Since the Navy left the island, munitions it left behind "continue to leak, particularly from the east end of the island," Wargo said.

"My concerns are now predominantly what's happening in the coastal waters, which provide habitat for an array of fish, many species of which are often consumed by the population on the island," he said.

Scientists from the University of Georgia have documented the extent of the numerous unexploded ordinance and bombs that continue to litter the former bomb site and the surrounding waters. The leftover bombs continue to corrode, leaching dangerously high levels of carcinogens, according to researcher James Porter, associate dean of the university's Odum School of Ecology.

The Environmental Protection Agency designated parts of Vieques a Superfund toxic site in 2005, requiring the Navy to begin cleaning up its former bombing range. The service identified many thousands of unexploded munitions and set about blowing them up. But the cleanup effort has further outraged some islanders, who fear that more toxic chemicals will be released.

The U.S. government's response to their lawsuit is to invoke sovereign immunity, arguing that residents have no right to sue it. The government also disputes that the Navy's activities on Vieques made islanders ill, citing a 2003 study by scientists from the Centers for Disease Control and Prevention that found no link.

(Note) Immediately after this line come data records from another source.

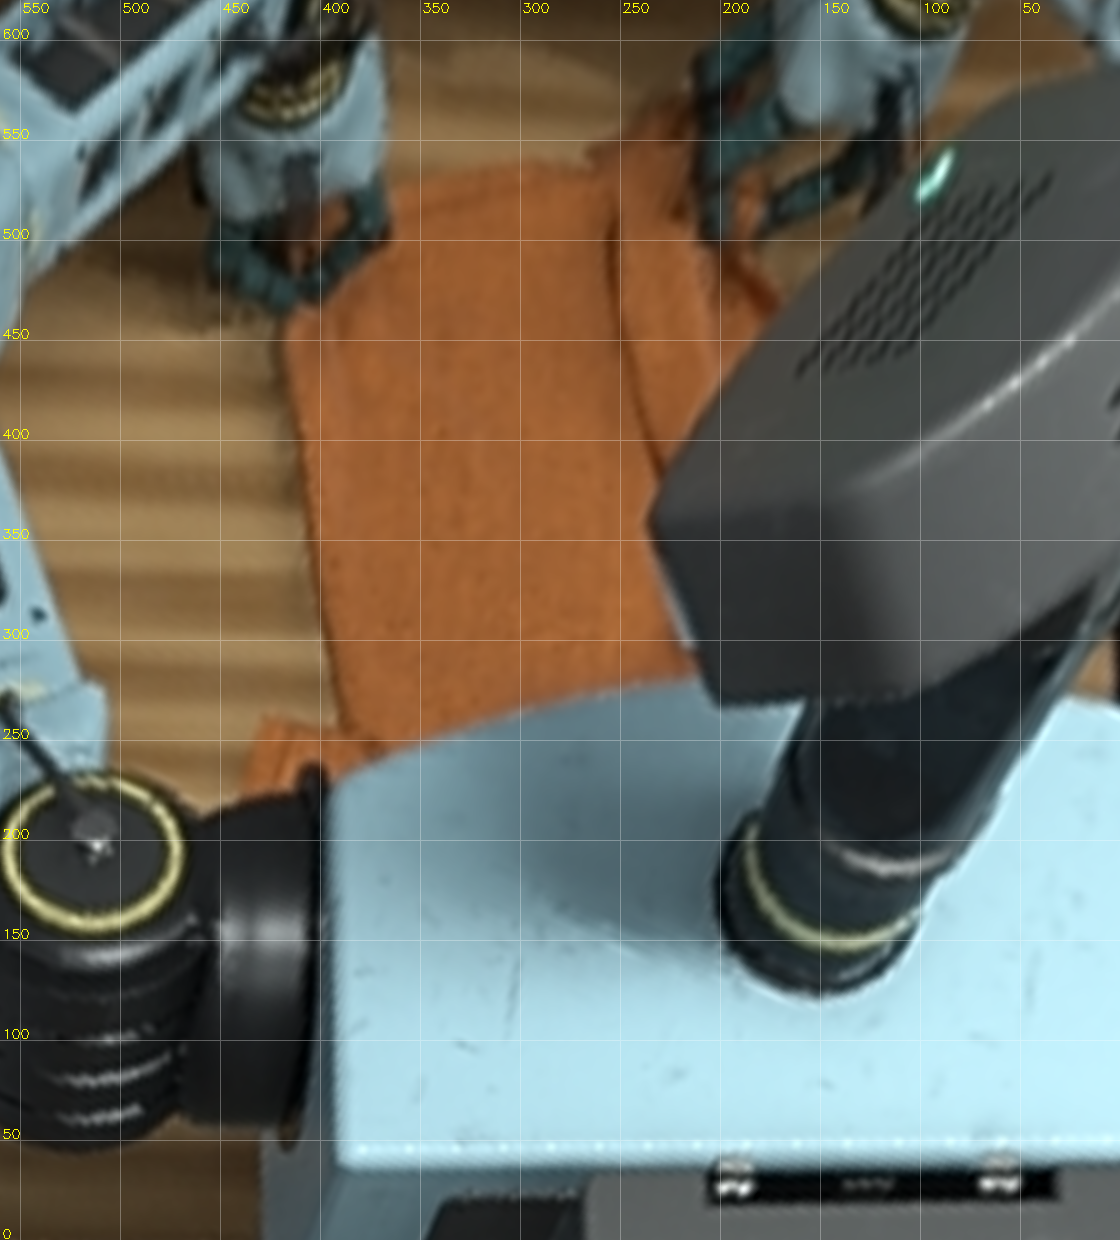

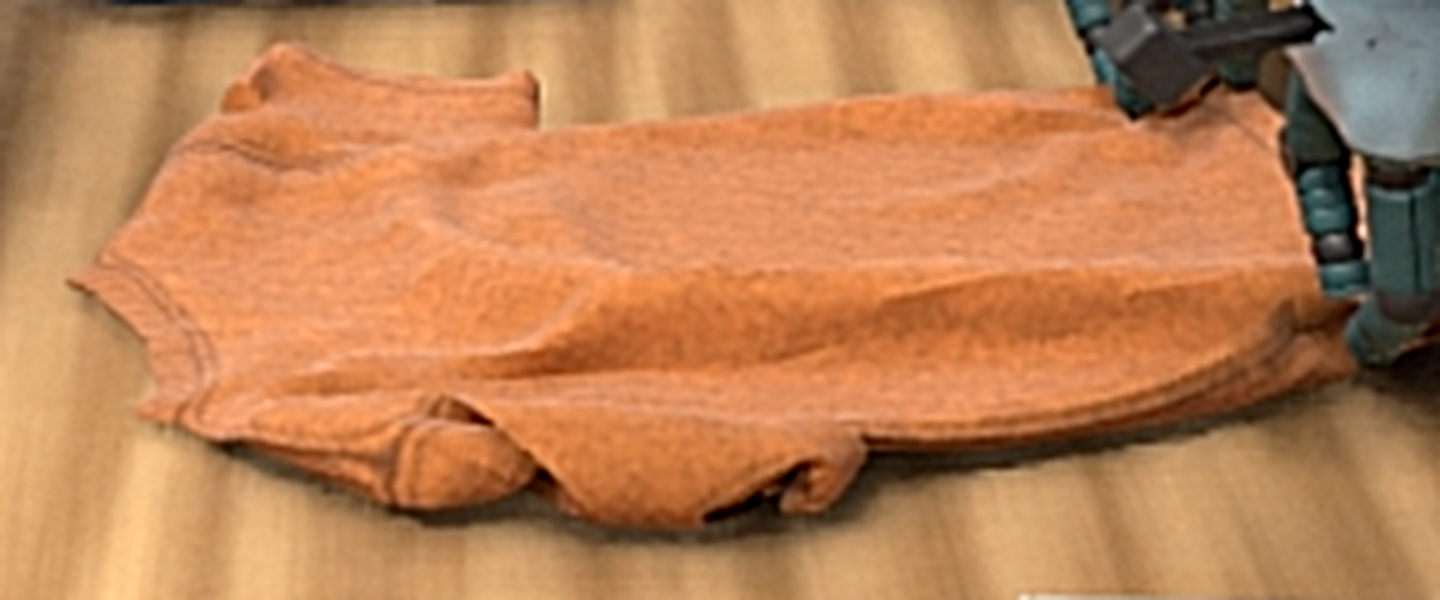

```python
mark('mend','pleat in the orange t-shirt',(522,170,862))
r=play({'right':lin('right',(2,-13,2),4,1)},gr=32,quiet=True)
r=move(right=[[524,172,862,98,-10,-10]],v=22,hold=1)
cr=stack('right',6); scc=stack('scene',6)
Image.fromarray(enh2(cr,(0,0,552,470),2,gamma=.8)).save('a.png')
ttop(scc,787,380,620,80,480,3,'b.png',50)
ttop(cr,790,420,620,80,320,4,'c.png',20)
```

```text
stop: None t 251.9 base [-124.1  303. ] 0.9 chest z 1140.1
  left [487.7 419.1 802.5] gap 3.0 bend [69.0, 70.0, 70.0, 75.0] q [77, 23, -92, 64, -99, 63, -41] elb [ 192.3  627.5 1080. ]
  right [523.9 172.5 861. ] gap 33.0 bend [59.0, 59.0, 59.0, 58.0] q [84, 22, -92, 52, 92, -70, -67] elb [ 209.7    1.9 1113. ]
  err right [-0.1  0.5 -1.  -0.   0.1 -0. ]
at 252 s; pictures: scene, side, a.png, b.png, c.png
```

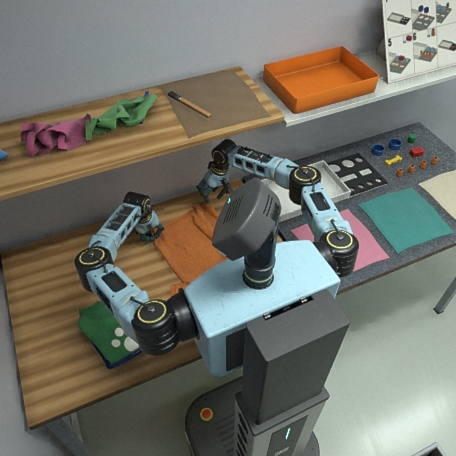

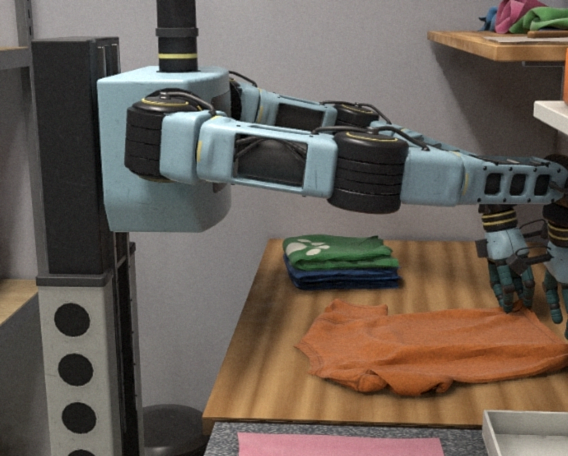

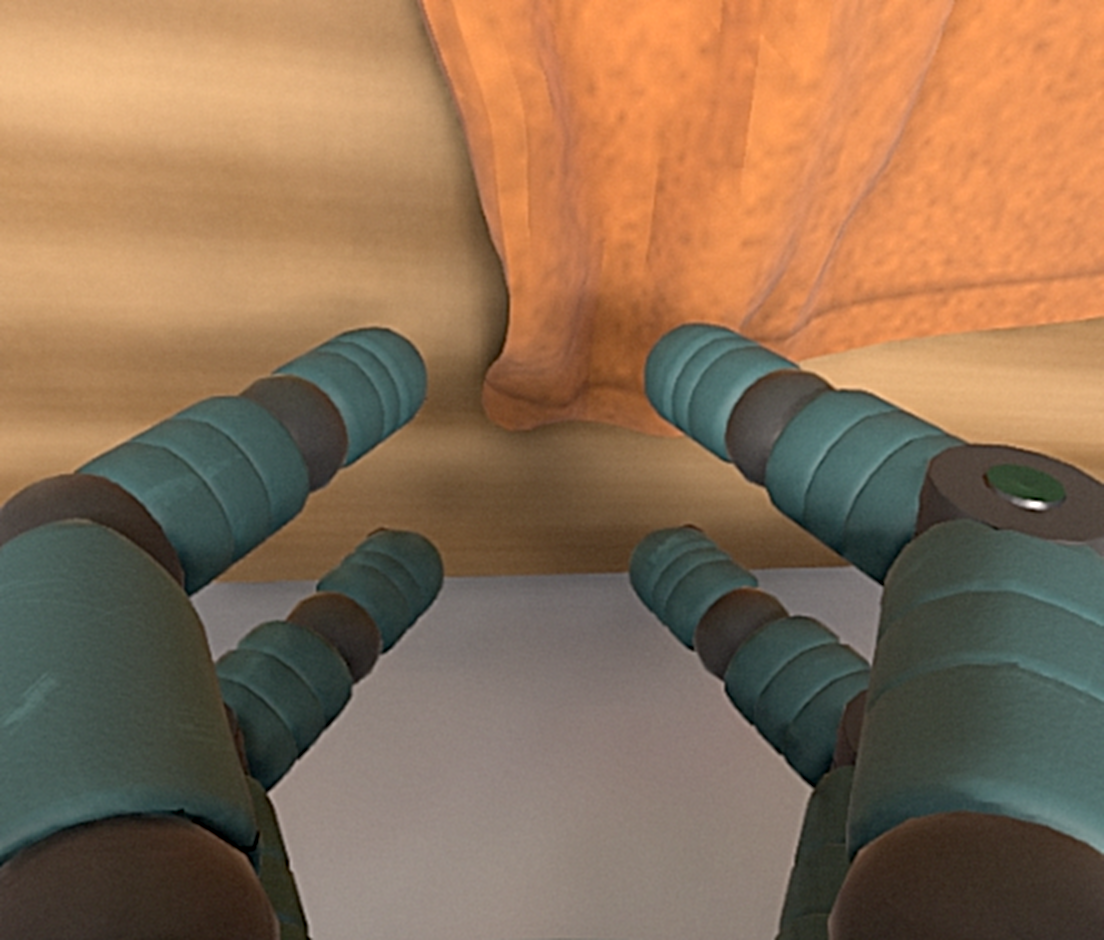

That study, however, has been harshly criticized by numerous scientists, and the CDC is embarking on a new effort to determine whether residents may have been sickened by the contamination from the Navy range.

Asked whether his duty on the island made him sick, Marrero responds, "Of course it did."

"This is American territory. The people that live here are American," he said. "You hurt someone, you have to take care of that person. And the government's just not doing anything about it."